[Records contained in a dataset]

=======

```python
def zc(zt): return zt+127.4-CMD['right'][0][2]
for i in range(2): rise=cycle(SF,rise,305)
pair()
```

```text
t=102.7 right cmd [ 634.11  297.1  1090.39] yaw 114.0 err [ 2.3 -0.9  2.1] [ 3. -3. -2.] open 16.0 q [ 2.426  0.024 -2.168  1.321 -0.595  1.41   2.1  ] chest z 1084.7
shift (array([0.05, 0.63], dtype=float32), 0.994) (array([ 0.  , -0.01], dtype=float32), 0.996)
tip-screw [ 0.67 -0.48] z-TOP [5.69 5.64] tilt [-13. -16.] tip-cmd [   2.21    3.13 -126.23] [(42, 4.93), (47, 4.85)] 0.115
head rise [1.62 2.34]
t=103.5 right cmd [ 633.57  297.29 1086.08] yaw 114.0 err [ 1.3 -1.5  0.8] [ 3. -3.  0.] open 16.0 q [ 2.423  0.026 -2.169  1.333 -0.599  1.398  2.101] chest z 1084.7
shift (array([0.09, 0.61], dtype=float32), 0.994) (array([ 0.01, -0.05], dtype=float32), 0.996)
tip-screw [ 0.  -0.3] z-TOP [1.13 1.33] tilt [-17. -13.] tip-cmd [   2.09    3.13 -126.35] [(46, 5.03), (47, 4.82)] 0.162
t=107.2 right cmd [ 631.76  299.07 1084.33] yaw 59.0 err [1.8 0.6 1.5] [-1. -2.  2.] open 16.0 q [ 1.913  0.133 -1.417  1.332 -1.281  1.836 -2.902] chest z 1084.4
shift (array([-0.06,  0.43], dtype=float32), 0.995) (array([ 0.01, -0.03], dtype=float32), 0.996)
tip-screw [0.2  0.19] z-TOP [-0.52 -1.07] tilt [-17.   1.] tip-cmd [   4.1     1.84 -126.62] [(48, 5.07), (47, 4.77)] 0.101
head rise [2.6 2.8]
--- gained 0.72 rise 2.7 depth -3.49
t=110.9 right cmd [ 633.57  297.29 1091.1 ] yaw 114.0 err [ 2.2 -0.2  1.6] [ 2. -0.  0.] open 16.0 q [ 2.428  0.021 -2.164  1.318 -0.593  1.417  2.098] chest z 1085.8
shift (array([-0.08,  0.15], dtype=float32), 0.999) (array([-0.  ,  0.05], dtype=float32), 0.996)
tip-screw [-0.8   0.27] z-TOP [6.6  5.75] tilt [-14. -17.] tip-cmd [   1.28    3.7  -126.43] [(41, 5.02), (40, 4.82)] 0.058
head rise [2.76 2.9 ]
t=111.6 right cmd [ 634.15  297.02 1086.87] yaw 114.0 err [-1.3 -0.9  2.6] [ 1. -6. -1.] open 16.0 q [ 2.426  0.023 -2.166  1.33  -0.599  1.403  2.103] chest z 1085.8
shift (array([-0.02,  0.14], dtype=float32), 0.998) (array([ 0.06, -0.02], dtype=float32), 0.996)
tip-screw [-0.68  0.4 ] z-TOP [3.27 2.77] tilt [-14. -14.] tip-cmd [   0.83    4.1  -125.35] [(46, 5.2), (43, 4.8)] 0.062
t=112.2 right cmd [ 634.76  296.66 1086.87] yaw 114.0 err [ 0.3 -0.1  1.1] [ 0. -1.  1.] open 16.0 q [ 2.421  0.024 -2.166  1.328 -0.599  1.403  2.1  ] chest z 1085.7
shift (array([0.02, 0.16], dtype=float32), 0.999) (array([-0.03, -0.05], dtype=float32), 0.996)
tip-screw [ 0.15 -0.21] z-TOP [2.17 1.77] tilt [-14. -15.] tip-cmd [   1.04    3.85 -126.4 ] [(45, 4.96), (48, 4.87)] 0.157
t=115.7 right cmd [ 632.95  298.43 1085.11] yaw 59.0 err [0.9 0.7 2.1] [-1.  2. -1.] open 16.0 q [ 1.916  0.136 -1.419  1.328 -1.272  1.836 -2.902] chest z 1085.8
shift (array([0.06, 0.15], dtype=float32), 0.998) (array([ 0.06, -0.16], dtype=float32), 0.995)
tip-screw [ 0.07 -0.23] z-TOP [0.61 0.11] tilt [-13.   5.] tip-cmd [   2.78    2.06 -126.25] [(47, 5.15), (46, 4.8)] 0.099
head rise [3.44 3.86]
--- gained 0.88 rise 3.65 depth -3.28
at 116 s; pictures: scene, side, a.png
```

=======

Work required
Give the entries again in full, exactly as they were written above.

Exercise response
```python
def zc(zt): return zt+127.4-CMD['right'][0][2]
for i in range(2): rise=cycle(SF,rise,305)
pair()
```

```text
t=102.7 right cmd [ 634.11  297.1  1090.39] yaw 114.0 err [ 2.3 -0.9  2.1] [ 3. -3. -2.] open 16.0 q [ 2.426  0.024 -2.168  1.321 -0.595  1.41   2.1  ] chest z 1084.7
shift (array([0.05, 0.63], dtype=float32), 0.994) (array([ 0.  , -0.01], dtype=float32), 0.996)
tip-screw [ 0.67 -0.48] z-TOP [5.69 5.64] tilt [-13. -16.] tip-cmd [   2.21    3.13 -126.23] [(42, 4.93), (47, 4.85)] 0.115
head rise [1.62 2.34]
t=103.5 right cmd [ 633.57  297.29 1086.08] yaw 114.0 err [ 1.3 -1.5  0.8] [ 3. -3.  0.] open 16.0 q [ 2.423  0.026 -2.169  1.333 -0.599  1.398  2.101] chest z 1084.7
shift (array([0.09, 0.61], dtype=float32), 0.994) (array([ 0.01, -0.05], dtype=float32), 0.996)
tip-screw [ 0.  -0.3] z-TOP [1.13 1.33] tilt [-17. -13.] tip-cmd [   2.09    3.13 -126.35] [(46, 5.03), (47, 4.82)] 0.162
t=107.2 right cmd [ 631.76  299.07 1084.33] yaw 59.0 err [1.8 0.6 1.5] [-1. -2.  2.] open 16.0 q [ 1.913  0.133 -1.417  1.332 -1.281  1.836 -2.902] chest z 1084.4
shift (array([-0.06,  0.43], dtype=float32), 0.995) (array([ 0.01, -0.03], dtype=float32), 0.996)
tip-screw [0.2  0.19] z-TOP [-0.52 -1.07] tilt [-17.   1.] tip-cmd [   4.1     1.84 -126.62] [(48, 5.07), (47, 4.77)] 0.101
head rise [2.6 2.8]
--- gained 0.72 rise 2.7 depth -3.49
t=110.9 right cmd [ 633.57  297.29 1091.1 ] yaw 114.0 err [ 2.2 -0.2  1.6] [ 2. -0.  0.] open 16.0 q [ 2.428  0.021 -2.164  1.318 -0.593  1.417  2.098] chest z 1085.8
shift (array([-0.08,  0.15], dtype=float32), 0.999) (array([-0.  ,  0.05], dtype=float32), 0.996)
tip-screw [-0.8   0.27] z-TOP [6.6  5.75] tilt [-14. -17.] tip-cmd [   1.28    3.7  -126.43] [(41, 5.02), (40, 4.82)] 0.058
head rise [2.76 2.9 ]
t=111.6 right cmd [ 634.15  297.02 1086.87] yaw 114.0 err [-1.3 -0.9  2.6] [ 1. -6. -1.] open 16.0 q [ 2.426  0.023 -2.166  1.33  -0.599  1.403  2.103] chest z 1085.8
shift (array([-0.02,  0.14], dtype=float32), 0.998) (array([ 0.06, -0.02], dtype=float32), 0.996)
tip-screw [-0.68  0.4 ] z-TOP [3.27 2.77] tilt [-14. -14.] tip-cmd [   0.83    4.1  -125.35] [(46, 5.2), (43, 4.8)] 0.062
t=112.2 right cmd [ 634.76  296.66 1086.87] yaw 114.0 err [ 0.3 -0.1  1.1] [ 0. -1.  1.] open 16.0 q [ 2.421  0.024 -2.166  1.328 -0.599  1.403  2.1  ] chest z 1085.7
shift (array([0.02, 0.16], dtype=float32), 0.999) (array([-0.03, -0.05], dtype=float32), 0.996)
tip-screw [ 0.15 -0.21] z-TOP [2.17 1.77] tilt [-14. -15.] tip-cmd [   1.04    3.85 -126.4 ] [(45, 4.96), (48, 4.87)] 0.157
t=115.7 right cmd [ 632.95  298.43 1085.11] yaw 59.0 err [0.9 0.7 2.1] [-1.  2. -1.] open 16.0 q [ 1.916  0.136 -1.419  1.328 -1.272  1.836 -2.902] chest z 1085.8
shift (array([0.06, 0.15], dtype=float32), 0.998) (array([ 0.06, -0.16], dtype=float32), 0.995)
tip-screw [ 0.07 -0.23] z-TOP [0.61 0.11] tilt [-13.   5.] tip-cmd [   2.78    2.06 -126.25] [(47, 5.15), (46, 4.8)] 0.099
head rise [3.44 3.86]
--- gained 0.88 rise 3.65 depth -3.28
at 116 s; pictures: scene, side, a.png
```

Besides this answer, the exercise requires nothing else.